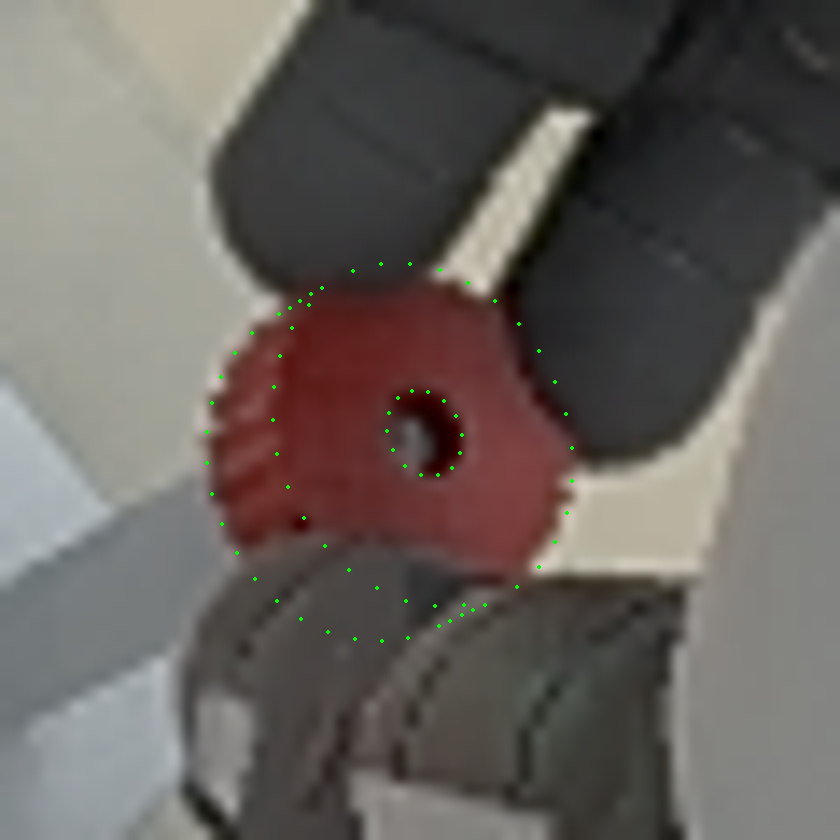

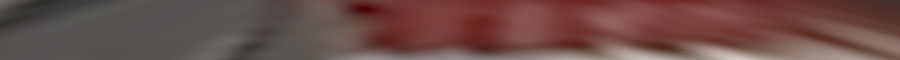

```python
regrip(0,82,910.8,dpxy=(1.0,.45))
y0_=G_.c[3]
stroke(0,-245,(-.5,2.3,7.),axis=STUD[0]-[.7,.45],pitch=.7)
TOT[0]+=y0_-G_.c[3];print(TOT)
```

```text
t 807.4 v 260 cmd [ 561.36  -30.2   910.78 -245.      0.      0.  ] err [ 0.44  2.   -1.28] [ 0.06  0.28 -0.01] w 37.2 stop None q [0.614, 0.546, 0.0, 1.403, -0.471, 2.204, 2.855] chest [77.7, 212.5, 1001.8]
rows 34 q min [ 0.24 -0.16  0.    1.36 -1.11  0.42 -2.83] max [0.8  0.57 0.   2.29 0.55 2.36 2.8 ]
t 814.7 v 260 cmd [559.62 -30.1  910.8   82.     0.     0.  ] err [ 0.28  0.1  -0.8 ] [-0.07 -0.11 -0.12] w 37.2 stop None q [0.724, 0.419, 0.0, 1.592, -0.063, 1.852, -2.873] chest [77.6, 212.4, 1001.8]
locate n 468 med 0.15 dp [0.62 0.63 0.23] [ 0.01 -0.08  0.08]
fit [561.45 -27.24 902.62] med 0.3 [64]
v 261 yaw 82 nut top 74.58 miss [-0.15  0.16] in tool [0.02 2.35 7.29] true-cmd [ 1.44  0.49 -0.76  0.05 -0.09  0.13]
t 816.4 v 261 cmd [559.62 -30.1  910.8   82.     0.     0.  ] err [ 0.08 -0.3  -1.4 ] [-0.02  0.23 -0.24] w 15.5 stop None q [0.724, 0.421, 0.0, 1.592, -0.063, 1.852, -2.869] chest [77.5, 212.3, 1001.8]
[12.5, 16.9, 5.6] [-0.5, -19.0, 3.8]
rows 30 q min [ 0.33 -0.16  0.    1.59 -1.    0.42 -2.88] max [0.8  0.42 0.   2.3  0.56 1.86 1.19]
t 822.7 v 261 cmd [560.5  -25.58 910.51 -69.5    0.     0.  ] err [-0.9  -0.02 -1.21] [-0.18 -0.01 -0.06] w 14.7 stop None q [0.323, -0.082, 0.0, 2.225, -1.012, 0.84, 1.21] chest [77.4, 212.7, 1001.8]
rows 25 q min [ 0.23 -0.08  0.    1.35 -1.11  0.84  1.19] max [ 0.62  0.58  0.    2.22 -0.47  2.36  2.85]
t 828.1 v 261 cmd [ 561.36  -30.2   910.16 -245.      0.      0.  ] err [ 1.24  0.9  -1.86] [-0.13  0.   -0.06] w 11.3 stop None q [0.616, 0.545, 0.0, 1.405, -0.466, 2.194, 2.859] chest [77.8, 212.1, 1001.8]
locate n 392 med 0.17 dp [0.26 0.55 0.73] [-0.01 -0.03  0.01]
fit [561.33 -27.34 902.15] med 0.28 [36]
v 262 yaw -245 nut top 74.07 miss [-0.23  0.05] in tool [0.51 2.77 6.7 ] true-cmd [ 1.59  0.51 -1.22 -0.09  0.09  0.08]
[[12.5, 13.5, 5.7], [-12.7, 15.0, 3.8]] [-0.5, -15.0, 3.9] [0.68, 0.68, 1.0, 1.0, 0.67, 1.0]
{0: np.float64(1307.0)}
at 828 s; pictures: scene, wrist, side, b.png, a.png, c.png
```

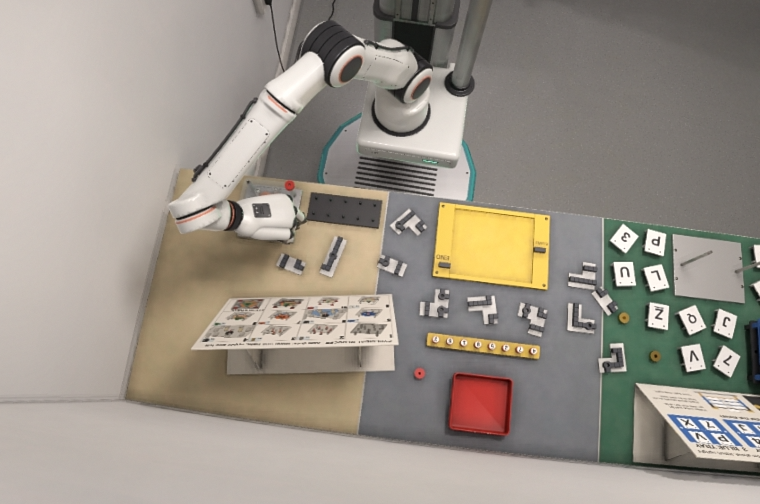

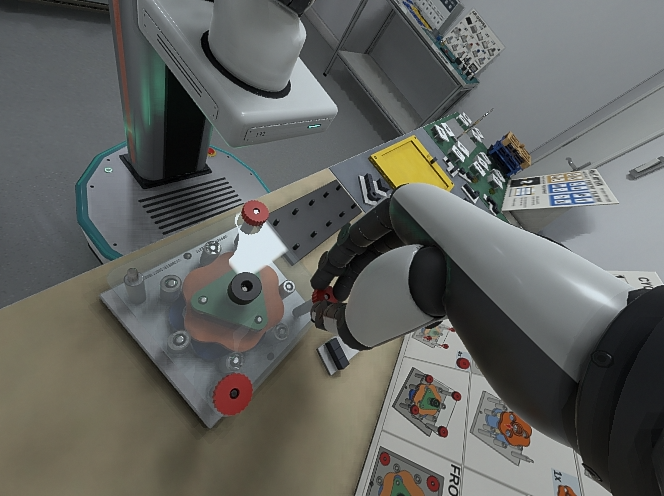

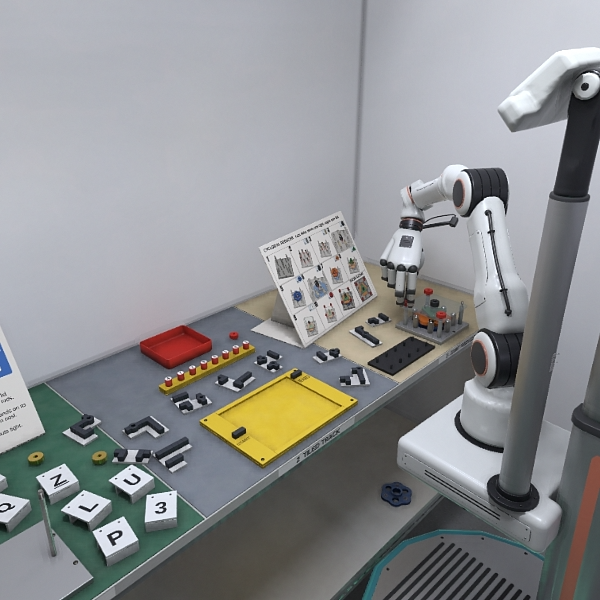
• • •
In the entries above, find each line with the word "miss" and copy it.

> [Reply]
v 261 yaw 82 nut top 74.58 miss [-0.15  0.16] in tool [0.02 2.35 7.29] true-cmd [ 1.44  0.49 -0.76  0.05 -0.09  0.13]
v 262 yaw -245 nut top 74.07 miss [-0.23  0.05] in tool [0.51 2.77 6.7 ] true-cmd [ 1.59  0.51 -1.22 -0.09  0.09  0.08]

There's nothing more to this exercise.